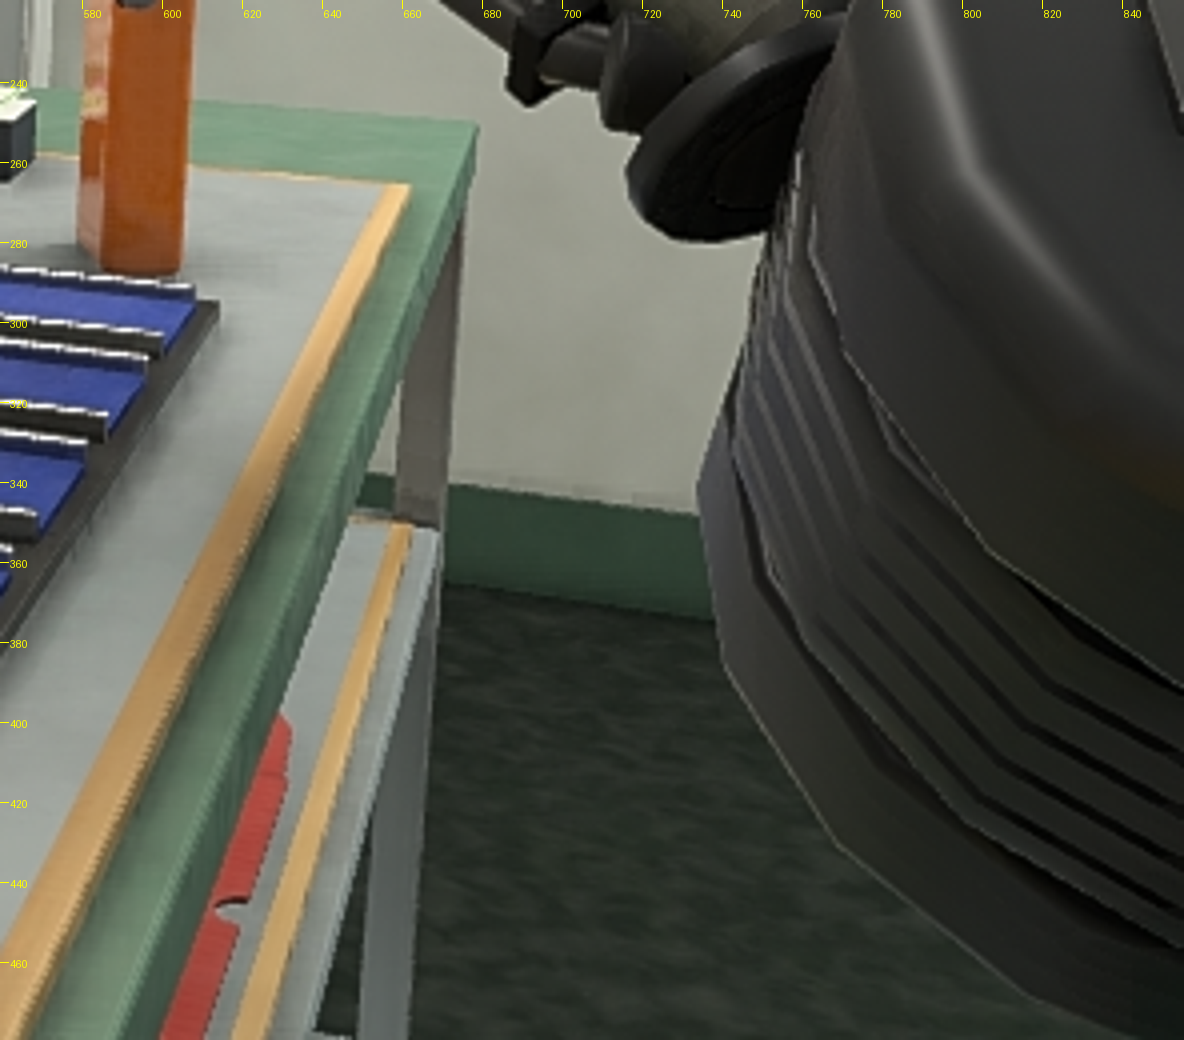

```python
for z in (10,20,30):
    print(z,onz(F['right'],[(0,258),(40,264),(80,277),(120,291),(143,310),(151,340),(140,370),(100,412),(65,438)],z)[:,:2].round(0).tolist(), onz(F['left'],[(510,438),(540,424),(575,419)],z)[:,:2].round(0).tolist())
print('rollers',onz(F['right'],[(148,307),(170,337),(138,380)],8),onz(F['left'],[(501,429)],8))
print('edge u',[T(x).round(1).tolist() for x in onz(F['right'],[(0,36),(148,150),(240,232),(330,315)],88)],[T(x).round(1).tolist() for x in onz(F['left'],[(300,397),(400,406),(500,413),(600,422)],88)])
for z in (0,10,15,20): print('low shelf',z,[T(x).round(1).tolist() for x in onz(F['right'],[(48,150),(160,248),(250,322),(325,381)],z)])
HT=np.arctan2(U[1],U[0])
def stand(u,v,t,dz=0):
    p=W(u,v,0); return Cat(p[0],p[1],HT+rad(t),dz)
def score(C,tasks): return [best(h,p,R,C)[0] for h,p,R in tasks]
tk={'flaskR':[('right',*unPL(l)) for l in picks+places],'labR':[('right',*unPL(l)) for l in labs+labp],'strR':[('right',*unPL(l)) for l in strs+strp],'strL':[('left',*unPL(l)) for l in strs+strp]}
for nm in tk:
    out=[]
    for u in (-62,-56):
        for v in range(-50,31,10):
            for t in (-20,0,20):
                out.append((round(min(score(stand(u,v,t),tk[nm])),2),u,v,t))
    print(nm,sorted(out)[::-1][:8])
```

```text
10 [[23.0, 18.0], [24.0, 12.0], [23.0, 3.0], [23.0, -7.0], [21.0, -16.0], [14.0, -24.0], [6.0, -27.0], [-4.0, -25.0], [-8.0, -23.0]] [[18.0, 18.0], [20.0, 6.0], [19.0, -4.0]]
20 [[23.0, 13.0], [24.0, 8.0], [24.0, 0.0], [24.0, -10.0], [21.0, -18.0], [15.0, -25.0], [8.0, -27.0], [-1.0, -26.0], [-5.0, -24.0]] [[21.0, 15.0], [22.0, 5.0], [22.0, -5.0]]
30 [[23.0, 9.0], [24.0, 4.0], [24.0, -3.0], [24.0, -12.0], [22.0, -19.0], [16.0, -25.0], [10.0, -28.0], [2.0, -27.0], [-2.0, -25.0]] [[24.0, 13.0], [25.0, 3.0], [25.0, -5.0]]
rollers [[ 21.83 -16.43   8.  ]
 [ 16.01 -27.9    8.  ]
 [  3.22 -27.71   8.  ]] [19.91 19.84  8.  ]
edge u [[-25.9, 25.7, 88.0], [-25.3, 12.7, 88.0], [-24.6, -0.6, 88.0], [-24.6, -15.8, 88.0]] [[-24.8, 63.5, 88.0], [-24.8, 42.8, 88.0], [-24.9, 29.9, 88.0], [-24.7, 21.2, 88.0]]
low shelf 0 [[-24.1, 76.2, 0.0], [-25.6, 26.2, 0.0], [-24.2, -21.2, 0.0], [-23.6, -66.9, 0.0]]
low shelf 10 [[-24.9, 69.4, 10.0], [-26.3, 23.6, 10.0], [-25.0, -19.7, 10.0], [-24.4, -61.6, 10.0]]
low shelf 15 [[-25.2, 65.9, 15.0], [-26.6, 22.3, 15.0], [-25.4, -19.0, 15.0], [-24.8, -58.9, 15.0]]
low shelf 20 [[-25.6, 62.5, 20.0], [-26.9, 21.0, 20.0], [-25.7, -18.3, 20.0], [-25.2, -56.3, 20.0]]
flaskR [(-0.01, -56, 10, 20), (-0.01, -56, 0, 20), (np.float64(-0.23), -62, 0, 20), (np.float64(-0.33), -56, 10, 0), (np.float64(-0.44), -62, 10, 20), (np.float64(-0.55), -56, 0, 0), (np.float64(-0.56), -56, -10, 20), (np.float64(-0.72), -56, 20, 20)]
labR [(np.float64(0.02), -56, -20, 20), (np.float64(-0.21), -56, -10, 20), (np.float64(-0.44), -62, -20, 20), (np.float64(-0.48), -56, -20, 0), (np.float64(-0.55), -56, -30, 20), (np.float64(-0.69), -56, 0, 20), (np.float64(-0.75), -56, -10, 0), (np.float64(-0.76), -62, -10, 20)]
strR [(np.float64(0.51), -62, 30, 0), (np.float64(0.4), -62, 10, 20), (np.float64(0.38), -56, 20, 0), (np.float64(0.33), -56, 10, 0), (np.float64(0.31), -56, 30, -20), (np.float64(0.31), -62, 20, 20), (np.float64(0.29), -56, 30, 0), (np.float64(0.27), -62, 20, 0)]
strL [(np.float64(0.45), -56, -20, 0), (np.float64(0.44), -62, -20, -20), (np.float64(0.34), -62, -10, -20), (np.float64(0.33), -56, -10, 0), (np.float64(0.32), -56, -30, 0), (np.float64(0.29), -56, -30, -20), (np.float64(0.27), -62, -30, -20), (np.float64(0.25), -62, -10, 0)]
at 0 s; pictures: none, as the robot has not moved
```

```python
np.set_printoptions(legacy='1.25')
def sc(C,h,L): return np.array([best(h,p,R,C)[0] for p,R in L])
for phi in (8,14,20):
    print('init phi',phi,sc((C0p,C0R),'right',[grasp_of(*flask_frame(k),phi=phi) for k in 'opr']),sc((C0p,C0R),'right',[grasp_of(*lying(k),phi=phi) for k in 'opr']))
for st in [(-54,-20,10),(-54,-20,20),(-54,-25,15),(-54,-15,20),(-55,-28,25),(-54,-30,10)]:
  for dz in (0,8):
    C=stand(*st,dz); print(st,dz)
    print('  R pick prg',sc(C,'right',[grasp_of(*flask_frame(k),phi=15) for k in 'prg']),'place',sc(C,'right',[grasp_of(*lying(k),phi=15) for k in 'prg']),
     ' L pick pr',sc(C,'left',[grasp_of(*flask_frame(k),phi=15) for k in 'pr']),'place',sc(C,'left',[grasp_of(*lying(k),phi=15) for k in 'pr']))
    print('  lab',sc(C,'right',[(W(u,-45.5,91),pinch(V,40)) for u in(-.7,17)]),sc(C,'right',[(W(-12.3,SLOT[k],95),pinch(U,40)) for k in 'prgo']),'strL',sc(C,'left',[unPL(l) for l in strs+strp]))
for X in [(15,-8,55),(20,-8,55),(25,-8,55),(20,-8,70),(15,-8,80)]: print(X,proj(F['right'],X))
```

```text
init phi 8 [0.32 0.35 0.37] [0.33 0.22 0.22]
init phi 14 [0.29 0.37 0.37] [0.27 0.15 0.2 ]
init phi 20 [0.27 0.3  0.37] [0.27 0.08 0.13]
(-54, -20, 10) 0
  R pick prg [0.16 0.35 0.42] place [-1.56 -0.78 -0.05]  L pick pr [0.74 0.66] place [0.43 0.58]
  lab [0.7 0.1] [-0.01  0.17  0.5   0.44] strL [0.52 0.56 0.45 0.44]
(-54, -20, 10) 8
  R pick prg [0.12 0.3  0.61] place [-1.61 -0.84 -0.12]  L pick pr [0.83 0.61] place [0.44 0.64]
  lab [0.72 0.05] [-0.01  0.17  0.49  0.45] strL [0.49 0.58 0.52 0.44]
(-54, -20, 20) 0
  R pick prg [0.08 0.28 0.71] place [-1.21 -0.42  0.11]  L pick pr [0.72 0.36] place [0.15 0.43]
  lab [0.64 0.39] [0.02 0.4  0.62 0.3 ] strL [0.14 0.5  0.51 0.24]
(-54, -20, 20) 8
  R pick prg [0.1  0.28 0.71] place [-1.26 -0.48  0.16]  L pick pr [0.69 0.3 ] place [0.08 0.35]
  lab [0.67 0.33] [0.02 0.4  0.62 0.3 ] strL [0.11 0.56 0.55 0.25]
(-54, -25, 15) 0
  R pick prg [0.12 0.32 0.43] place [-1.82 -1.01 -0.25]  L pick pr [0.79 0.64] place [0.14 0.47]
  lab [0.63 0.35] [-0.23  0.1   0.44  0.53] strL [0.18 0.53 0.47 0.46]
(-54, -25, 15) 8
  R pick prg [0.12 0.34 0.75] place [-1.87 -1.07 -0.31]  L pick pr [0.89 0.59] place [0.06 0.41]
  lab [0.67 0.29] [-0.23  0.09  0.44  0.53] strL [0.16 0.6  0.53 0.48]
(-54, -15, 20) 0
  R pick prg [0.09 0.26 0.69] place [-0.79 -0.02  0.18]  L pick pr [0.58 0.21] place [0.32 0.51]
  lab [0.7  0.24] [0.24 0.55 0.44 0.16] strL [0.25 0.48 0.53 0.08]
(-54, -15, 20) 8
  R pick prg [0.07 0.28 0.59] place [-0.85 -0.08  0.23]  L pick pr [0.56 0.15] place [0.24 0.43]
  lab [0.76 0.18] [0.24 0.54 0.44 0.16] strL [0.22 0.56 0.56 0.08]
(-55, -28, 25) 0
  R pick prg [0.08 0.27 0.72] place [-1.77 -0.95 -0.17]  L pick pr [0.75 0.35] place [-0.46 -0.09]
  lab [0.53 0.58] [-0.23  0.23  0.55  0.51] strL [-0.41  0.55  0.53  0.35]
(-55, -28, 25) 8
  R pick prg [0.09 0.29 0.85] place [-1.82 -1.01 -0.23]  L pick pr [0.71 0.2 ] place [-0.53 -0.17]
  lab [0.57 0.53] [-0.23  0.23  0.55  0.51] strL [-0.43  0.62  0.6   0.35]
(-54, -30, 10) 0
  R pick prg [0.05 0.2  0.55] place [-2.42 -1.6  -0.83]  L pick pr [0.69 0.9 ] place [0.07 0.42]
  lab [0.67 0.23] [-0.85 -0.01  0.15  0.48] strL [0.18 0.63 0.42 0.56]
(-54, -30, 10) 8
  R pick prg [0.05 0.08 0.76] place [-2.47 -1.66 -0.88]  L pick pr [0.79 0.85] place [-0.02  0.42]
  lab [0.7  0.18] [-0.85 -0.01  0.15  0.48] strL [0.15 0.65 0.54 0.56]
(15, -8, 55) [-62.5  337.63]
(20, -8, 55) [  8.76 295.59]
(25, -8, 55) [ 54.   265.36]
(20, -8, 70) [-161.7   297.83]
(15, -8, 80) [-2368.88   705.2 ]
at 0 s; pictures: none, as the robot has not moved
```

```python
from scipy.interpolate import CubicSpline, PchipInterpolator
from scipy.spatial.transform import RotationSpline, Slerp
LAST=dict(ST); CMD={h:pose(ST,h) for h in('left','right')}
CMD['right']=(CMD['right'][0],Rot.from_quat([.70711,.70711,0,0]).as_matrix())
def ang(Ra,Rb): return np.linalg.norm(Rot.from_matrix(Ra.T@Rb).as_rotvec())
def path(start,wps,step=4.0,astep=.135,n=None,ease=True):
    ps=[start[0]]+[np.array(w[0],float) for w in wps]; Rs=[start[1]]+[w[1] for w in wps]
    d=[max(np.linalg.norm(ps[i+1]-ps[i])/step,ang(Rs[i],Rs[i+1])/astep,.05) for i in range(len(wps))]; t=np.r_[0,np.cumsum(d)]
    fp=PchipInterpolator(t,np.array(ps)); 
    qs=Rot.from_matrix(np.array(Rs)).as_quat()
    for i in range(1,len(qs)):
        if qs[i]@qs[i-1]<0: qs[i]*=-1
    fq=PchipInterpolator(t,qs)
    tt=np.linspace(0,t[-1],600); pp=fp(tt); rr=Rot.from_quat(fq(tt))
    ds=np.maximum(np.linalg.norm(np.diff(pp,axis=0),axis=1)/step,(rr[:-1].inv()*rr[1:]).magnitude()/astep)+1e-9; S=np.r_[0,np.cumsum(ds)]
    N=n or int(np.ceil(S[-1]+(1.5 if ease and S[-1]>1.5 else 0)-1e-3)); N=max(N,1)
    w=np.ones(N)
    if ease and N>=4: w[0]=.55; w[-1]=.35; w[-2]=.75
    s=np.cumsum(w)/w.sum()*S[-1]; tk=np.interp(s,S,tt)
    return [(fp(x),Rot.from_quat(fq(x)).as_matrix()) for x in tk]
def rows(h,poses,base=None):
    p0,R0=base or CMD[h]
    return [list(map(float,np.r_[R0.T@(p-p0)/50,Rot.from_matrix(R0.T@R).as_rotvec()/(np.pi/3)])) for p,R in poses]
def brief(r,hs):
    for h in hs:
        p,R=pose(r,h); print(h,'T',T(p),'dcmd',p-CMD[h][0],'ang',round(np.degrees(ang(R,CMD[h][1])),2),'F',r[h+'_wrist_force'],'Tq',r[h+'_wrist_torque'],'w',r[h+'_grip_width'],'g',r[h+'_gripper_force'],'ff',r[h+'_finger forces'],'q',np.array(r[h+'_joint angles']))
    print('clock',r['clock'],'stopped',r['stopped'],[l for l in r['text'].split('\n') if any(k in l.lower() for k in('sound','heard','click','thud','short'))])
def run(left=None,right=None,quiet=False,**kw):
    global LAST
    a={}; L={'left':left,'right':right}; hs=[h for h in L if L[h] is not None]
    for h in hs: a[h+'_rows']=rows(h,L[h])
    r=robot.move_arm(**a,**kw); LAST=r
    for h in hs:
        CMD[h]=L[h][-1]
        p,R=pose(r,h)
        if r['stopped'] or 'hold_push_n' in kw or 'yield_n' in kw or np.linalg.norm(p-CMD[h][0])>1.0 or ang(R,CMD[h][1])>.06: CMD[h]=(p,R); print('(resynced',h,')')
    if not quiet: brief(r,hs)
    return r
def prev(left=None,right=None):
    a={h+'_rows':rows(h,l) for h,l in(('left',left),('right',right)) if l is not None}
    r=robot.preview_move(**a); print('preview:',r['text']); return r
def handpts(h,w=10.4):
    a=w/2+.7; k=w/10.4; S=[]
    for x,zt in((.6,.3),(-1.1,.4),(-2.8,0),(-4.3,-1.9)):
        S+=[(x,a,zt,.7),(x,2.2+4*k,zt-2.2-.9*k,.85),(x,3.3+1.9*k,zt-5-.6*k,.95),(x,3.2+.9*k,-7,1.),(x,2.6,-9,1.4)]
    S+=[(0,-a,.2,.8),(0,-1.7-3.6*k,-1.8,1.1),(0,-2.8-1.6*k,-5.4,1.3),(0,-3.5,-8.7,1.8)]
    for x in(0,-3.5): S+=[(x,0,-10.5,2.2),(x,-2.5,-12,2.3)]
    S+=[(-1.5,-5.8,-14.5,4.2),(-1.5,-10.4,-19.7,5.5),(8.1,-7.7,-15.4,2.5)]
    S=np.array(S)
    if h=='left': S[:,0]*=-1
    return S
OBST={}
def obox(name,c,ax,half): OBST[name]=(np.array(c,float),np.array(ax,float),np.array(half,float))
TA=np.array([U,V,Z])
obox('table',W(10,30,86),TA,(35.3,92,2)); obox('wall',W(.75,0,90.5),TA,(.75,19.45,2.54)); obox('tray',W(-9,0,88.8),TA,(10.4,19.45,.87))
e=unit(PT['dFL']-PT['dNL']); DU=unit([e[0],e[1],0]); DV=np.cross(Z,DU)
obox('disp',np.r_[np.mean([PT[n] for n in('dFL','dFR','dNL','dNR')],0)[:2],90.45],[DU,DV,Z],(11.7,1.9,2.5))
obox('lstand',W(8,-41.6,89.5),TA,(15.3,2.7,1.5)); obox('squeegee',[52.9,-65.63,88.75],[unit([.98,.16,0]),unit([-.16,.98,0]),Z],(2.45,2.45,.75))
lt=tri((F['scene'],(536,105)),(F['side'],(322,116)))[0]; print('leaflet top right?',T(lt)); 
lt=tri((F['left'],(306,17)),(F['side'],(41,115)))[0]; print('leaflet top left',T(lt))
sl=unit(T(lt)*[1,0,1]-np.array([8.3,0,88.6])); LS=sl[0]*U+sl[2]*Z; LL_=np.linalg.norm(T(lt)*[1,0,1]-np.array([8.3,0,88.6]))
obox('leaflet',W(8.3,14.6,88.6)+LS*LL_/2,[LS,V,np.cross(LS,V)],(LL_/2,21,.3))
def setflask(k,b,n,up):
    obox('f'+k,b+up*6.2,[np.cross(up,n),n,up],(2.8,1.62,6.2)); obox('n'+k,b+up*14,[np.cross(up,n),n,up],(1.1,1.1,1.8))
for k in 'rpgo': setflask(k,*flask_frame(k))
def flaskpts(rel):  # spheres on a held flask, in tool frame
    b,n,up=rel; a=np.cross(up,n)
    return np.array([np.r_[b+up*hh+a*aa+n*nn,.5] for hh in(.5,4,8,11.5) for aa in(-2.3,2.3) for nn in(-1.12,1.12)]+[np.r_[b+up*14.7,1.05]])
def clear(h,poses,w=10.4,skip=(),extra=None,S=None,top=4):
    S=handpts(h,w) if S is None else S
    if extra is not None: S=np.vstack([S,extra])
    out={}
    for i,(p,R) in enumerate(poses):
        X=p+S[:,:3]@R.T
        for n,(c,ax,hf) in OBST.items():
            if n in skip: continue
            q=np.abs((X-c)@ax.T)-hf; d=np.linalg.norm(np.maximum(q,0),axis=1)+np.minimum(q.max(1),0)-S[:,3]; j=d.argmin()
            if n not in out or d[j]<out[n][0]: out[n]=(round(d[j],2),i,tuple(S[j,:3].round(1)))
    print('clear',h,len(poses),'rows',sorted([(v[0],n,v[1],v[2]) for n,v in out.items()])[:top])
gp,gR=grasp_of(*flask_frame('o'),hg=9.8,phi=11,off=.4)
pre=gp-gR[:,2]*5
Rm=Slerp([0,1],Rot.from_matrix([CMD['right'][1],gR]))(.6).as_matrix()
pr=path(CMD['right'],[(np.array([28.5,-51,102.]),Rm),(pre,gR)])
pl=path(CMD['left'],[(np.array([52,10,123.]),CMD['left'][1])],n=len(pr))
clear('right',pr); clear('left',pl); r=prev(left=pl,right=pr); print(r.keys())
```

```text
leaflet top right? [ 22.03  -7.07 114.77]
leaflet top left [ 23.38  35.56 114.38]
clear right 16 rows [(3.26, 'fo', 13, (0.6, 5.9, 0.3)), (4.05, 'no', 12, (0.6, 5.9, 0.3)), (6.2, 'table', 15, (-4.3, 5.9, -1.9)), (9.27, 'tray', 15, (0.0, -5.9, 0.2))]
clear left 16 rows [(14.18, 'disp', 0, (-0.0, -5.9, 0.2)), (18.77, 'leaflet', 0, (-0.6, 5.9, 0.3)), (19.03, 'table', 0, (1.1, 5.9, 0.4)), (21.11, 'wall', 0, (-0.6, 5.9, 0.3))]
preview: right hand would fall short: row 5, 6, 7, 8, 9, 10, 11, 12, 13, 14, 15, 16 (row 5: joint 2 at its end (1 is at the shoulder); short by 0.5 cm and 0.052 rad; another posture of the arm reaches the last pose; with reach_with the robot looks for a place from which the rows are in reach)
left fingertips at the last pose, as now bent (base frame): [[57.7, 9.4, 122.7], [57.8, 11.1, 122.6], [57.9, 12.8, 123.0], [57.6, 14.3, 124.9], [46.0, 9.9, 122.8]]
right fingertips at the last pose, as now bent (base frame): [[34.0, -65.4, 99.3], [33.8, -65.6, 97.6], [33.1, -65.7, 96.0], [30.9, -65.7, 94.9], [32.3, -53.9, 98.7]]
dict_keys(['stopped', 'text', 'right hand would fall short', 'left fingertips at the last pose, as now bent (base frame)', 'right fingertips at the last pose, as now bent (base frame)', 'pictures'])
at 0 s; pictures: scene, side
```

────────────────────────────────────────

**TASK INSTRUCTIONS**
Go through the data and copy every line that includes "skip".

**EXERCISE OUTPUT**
def clear(h,poses,w=10.4,skip=(),extra=None,S=None,top=4):
            if n in skip: continue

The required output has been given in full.